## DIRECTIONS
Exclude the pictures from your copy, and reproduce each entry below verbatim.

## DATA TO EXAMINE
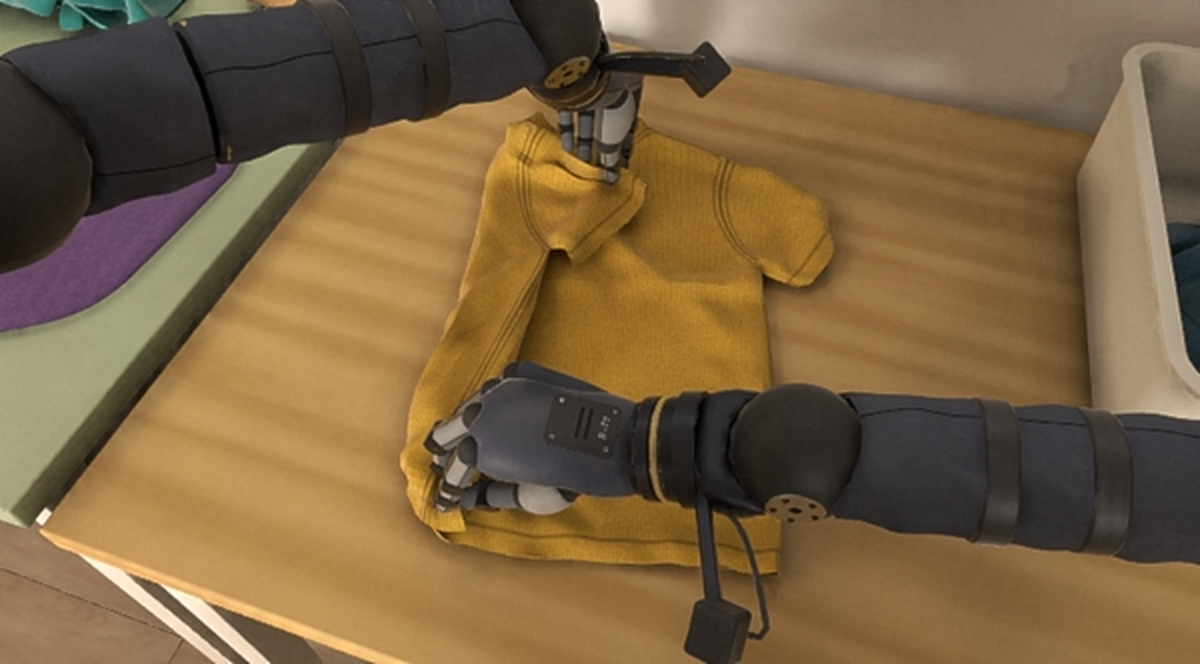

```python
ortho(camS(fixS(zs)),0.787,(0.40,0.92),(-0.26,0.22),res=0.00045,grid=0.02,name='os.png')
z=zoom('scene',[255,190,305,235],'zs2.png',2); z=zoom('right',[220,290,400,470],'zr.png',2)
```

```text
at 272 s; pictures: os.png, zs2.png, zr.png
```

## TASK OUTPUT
```python
ortho(camS(fixS(zs)),0.787,(0.40,0.92),(-0.26,0.22),res=0.00045,grid=0.02,name='os.png')
z=zoom('scene',[255,190,305,235],'zs2.png',2); z=zoom('right',[220,290,400,470],'zr.png',2)
```

```text
at 272 s; pictures: os.png, zs2.png, zr.png
```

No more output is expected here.